717 TEXAS AVENUE • HOUSTON, TEXAS 77002
TELEPHONE: +1.832.239.3939 • FACSIMILE: +1.832.239.3600

        April 9, 2026    

Better Home & Finance Holding Company
1 World Trade Center
285 Fulton Street, 80
th Floor, Suite A New York, New York 10007
Re:     Up to 2,156,250 Shares of Class A Common Stock of Better Home & Finance Holding Company                
Ladies and Gentlemen:
We are acting as counsel for Better Home & Finance Holding Company, a Delaware corporation (the “Company”), in connection with the issuance and sale by the Company of up to 2,156,250 shares (the “Shares”) of the Company’s Class A Common Stock, par value $0.0001 per share (the “Class A Common Stock”), pursuant to an Underwriting Agreement, dated as of April  8, 2026 (the “Underwriting Agreement”), by and among the Company, BTIG, LLC and Cantor Fitzgerald & Co., acting as representatives of the several underwriters named in Schedule I thereto.
In connection with the opinion expressed herein, we have examined such documents, records and matters of law as we have deemed relevant or necessary for purposes of such opinion. Based upon the foregoing and subject to the further assumptions, qualifications and limitations set forth herein, we are of the opinion that the Shares, when issued and delivered pursuant to the terms of the Underwriting Agreement against payment of the consideration therefor as provided in the Underwriting Agreement, will be validly issued, fully paid and non-assessable.
As to facts material to the opinion expressed herein, we have relied upon oral or written statements and representations of officers and other representatives of the Company and others. The opinion expressed herein is limited to the General Corporation Law of the State of Delaware, as currently in effect, and we express no opinion as to the effect of the laws of any other jurisdiction.
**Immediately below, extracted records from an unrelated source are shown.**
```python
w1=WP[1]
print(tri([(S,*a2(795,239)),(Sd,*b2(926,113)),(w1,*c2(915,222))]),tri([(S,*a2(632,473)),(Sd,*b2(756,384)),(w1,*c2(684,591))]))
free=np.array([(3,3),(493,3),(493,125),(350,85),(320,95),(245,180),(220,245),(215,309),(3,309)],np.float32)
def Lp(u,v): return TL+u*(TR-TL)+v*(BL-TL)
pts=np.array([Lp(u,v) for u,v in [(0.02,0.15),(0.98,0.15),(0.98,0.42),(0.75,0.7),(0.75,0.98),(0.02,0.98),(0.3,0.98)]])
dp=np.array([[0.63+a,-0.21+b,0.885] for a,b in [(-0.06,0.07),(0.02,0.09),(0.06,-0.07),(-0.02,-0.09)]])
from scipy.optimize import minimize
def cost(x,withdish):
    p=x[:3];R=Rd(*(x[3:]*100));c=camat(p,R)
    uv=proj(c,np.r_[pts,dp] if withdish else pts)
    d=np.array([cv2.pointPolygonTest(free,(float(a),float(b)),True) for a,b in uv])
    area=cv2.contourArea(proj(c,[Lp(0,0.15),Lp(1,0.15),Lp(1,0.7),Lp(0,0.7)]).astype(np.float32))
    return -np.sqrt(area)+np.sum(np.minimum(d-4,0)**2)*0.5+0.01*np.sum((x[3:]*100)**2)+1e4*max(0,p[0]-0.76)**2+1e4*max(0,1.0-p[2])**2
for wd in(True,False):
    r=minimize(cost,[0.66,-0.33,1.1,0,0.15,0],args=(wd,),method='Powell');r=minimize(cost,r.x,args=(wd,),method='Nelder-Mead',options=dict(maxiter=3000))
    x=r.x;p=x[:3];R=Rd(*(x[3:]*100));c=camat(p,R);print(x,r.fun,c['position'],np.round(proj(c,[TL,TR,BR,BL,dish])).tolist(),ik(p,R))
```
We hereby consent to the filing of this opinion as Exhibit 5.1 to the Current Report on Form 8-K, dated the date hereof, filed by the Company and incorporated by reference into the Registration Statement on Form S-3 (Registration No. 333-287335) (the “Registration Statement”) filed by the Company to effect the registration of the Shares under the Securities Act of 1933 (the “Act”), and to the reference to us under the caption “Legal Matters” in the prospectus constituting a part of such Registration Statement. In giving such consent, we do not hereby admit that we are included in the category of persons whose consent is required under Section 7 of the Act or the rules and regulations of the Securities and Exchange Commission promulgated thereunder.